30. A method for improving the growth performance of an animal comprising the step of administering to an animal in need thereof a nucleic acid molecule encoding one or more cytokines or biologically-active fragments thereof, wherein the expression of said nucleic acid molecule produces a growth promoting amount of said cytokines or fragments thereof.

31. A method according to claim 30, wherein the nucleic acid molecule is administered by injection subcutaneously, intravenously, or intramuscularly or administered as an aerosol.

32. A method according to claim 30, wherein the nucleic acid molecule is administered in an amount of about 1 μg to 2000 μg per dose

33. A method according to claim 30, wherein the nucleic acid molecule is administered in an amount of about 5 μg to 1000 μg per dose.

34. A method according to claim 30, wherein the nucleic acid molecule is administered in an amount of about 6 μg to 200 μg per dose.

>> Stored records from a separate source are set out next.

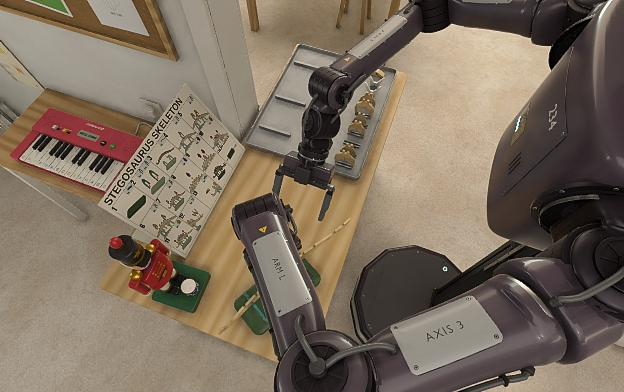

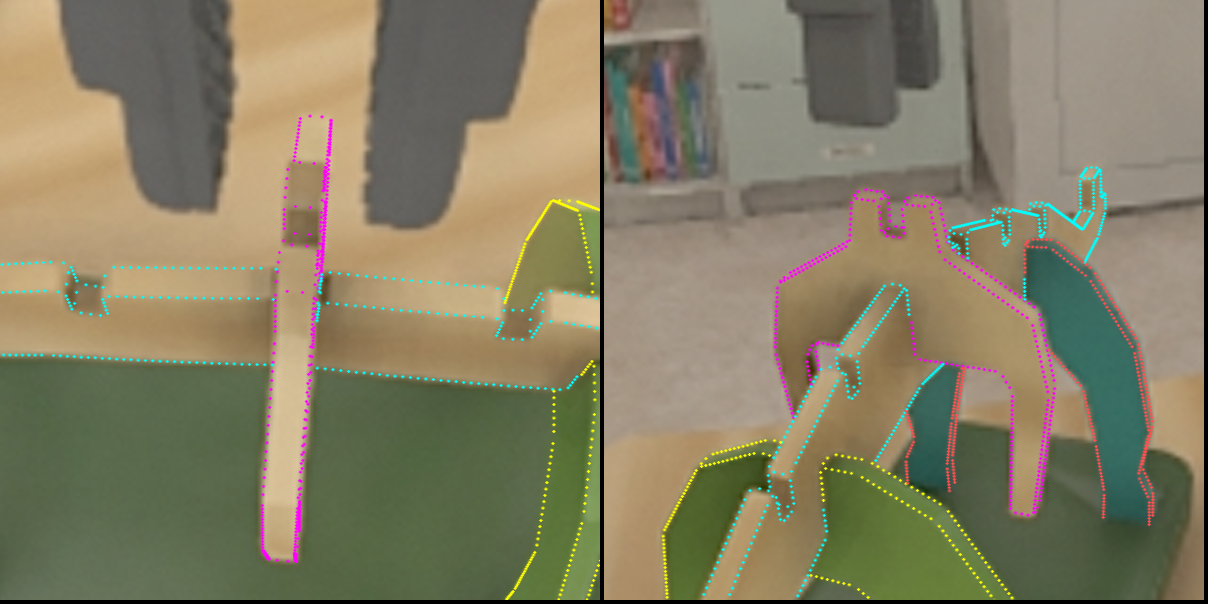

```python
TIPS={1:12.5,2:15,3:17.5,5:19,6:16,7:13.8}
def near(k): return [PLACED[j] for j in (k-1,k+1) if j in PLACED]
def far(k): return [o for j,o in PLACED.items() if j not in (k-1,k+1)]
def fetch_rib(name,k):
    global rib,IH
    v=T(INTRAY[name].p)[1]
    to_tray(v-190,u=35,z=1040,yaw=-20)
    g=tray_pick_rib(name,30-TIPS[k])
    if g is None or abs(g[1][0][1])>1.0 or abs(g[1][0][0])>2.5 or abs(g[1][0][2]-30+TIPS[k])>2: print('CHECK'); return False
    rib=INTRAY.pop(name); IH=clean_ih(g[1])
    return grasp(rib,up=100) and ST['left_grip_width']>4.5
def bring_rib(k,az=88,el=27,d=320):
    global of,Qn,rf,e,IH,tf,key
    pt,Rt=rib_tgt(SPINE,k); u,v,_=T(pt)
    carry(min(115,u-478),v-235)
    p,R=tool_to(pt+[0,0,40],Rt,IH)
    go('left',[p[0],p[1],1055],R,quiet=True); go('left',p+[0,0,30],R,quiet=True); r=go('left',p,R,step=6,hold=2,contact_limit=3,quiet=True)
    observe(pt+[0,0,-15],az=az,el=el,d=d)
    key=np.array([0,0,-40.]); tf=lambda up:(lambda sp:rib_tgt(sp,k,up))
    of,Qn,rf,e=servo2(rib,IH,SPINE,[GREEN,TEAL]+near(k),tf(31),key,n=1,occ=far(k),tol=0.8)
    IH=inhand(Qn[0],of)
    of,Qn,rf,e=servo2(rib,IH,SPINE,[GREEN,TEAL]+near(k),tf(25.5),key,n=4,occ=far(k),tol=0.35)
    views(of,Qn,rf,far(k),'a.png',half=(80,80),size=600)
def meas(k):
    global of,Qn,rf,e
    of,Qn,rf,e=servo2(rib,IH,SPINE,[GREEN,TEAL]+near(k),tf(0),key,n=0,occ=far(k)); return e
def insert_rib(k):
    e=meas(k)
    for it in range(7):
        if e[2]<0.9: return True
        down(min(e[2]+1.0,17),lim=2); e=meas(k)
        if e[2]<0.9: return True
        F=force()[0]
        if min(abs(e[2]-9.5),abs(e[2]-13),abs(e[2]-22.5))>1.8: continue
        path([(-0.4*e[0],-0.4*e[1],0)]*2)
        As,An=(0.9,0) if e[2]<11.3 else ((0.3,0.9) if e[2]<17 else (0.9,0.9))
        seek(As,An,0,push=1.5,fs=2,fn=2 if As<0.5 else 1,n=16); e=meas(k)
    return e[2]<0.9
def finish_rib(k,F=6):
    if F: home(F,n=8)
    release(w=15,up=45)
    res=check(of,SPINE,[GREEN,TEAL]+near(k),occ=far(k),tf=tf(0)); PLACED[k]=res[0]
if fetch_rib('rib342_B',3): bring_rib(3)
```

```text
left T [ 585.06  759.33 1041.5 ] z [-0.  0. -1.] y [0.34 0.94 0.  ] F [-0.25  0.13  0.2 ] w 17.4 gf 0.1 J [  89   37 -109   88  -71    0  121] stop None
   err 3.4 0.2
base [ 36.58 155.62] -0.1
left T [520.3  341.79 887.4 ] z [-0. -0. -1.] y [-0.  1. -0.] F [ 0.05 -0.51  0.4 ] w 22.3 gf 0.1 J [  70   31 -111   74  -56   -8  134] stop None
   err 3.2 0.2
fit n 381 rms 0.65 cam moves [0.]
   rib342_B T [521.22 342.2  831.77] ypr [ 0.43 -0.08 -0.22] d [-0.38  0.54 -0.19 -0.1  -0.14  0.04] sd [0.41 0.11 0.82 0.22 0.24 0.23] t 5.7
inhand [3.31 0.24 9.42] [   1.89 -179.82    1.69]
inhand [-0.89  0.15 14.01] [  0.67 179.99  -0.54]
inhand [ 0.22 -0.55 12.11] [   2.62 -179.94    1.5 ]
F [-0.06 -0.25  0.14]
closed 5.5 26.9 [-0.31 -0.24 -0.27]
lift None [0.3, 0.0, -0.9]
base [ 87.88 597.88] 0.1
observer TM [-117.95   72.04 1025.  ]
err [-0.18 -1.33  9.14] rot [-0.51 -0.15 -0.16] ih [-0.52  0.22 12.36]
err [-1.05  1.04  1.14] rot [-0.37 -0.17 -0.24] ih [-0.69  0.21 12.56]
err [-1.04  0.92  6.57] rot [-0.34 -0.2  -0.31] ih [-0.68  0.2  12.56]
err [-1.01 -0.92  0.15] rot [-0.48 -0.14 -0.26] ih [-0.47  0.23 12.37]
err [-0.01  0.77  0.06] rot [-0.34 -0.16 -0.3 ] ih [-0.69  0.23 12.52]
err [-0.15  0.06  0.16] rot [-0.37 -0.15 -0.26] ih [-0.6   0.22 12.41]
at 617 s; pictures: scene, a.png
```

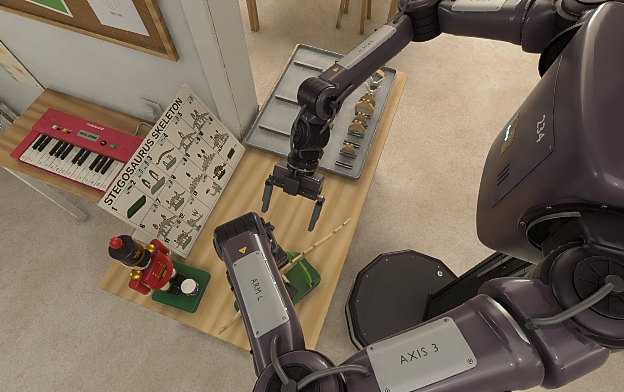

35. A method according to claim 27, wherein the nucleic acid molecule is administered in a vector or as naked DNA.

36. A method according to claim 35, wherein the vector is a porcine adenovirus vector.

37. A construct for delivering in vivo an effective amount of cytokine, comprising:

b) a vector comprising a control sequence wherein the control sequence is-capable of the controlling the expression of the nucleotide sequence of a) such that a cytokine or biologically active fragment thereof is produced which in turns improves growth performance in an animal.